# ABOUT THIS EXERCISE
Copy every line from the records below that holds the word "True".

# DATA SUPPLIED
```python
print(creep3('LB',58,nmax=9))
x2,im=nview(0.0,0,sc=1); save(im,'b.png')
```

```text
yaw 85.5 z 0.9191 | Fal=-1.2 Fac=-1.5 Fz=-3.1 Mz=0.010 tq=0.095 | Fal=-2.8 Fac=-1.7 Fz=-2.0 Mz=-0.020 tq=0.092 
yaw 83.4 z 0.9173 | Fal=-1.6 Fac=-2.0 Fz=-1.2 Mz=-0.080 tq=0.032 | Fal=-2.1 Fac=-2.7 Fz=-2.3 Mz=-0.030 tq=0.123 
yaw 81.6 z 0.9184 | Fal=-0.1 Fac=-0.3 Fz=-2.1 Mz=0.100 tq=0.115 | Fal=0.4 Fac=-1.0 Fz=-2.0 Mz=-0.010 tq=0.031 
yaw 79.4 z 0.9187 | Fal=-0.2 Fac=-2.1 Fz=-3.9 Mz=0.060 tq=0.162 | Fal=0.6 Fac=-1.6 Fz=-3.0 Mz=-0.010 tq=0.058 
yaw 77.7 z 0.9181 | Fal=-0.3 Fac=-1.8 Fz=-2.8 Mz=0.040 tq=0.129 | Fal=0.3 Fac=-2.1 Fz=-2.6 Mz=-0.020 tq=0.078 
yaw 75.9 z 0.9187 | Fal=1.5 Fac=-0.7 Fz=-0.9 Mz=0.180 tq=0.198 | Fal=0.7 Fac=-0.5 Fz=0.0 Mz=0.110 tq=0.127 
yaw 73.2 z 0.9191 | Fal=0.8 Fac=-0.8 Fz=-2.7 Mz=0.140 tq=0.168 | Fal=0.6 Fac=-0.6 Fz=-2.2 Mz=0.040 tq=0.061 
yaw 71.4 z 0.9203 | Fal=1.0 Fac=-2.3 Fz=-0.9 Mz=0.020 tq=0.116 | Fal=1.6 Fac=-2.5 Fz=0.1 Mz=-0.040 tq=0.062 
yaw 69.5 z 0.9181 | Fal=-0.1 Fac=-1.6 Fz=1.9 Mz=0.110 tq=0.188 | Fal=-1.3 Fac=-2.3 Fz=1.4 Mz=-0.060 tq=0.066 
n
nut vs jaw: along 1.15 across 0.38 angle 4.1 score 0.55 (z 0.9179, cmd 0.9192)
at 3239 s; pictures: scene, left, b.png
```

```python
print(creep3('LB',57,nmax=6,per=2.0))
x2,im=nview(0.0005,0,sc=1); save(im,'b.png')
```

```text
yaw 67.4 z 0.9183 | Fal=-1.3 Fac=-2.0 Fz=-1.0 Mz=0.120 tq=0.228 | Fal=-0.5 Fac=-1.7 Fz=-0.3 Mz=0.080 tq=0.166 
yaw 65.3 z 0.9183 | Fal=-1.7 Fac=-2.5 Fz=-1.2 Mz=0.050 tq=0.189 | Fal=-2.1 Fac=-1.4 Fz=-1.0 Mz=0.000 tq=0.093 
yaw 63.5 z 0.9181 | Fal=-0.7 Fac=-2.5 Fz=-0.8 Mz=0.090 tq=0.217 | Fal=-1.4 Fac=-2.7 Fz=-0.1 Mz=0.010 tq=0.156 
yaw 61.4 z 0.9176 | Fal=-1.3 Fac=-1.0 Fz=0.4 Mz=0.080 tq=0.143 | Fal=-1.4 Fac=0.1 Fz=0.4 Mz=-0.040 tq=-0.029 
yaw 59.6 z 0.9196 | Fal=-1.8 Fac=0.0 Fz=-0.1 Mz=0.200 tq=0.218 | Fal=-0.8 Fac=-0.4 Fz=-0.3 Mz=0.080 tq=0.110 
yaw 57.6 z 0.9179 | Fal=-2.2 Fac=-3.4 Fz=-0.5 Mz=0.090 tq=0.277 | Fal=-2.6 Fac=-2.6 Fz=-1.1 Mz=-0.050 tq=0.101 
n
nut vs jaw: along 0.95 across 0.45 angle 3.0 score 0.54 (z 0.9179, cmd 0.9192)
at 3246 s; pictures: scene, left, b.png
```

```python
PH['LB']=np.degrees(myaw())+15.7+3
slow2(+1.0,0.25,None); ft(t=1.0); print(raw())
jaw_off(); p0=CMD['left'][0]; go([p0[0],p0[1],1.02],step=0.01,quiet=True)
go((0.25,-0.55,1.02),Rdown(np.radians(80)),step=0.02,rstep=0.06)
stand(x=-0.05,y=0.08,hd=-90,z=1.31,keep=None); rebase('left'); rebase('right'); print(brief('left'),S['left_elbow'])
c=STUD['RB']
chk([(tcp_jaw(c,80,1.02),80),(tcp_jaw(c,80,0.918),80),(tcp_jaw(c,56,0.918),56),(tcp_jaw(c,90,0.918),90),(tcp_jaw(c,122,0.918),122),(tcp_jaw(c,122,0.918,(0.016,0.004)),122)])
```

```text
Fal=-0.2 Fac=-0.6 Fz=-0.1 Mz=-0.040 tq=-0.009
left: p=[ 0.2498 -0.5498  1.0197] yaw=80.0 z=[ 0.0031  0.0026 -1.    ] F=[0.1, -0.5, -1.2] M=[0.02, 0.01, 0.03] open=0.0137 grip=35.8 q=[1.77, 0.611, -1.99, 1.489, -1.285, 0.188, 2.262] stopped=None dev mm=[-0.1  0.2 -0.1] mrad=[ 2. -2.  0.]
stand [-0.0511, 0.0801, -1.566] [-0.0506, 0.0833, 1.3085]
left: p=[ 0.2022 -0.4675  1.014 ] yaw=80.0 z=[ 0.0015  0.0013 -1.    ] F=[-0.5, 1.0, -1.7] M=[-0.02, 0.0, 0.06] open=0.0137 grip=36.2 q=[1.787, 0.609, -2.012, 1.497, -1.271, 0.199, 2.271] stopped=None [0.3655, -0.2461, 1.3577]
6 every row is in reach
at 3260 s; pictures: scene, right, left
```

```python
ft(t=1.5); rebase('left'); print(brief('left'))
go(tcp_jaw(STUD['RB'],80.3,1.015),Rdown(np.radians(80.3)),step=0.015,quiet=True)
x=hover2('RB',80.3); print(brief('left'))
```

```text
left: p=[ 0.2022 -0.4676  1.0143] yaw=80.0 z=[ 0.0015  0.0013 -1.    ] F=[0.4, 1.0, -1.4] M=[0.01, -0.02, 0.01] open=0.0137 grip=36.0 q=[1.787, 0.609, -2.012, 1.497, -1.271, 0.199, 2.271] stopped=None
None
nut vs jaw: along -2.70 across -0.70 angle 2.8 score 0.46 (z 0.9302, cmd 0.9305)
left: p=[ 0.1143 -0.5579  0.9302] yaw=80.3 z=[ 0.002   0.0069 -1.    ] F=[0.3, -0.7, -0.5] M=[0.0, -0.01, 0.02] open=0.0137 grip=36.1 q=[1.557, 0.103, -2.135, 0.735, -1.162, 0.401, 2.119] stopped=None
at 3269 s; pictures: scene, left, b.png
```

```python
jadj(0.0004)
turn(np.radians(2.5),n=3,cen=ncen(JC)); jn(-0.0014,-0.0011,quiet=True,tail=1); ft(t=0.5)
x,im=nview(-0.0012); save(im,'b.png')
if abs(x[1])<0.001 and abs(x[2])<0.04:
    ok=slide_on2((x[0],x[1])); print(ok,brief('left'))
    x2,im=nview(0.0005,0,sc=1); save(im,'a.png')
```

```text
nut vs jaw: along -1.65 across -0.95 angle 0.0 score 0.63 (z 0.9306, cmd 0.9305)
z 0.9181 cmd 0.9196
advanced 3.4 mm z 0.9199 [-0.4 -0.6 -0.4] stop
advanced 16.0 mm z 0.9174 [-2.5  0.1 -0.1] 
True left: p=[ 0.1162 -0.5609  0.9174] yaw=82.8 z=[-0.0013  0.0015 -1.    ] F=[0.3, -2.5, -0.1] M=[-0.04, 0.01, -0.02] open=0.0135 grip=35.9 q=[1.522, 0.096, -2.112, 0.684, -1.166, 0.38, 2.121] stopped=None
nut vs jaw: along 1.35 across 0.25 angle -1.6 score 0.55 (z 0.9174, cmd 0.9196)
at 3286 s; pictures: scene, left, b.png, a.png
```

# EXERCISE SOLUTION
jaw_off(); p0=CMD['left'][0]; go([p0[0],p0[1],1.02],step=0.01,quiet=True)
go(tcp_jaw(STUD['RB'],80.3,1.015),Rdown(np.radians(80.3)),step=0.015,quiet=True)
turn(np.radians(2.5),n=3,cen=ncen(JC)); jn(-0.0014,-0.0011,quiet=True,tail=1); ft(t=0.5)
True left: p=[ 0.1162 -0.5609  0.9174] yaw=82.8 z=[-0.0013  0.0015 -1.    ] F=[0.3, -2.5, -0.1] M=[-0.04, 0.01, -0.02] open=0.0135 grip=35.9 q=[1.522, 0.096, -2.112, 0.684, -1.166, 0.38, 2.121] stopped=None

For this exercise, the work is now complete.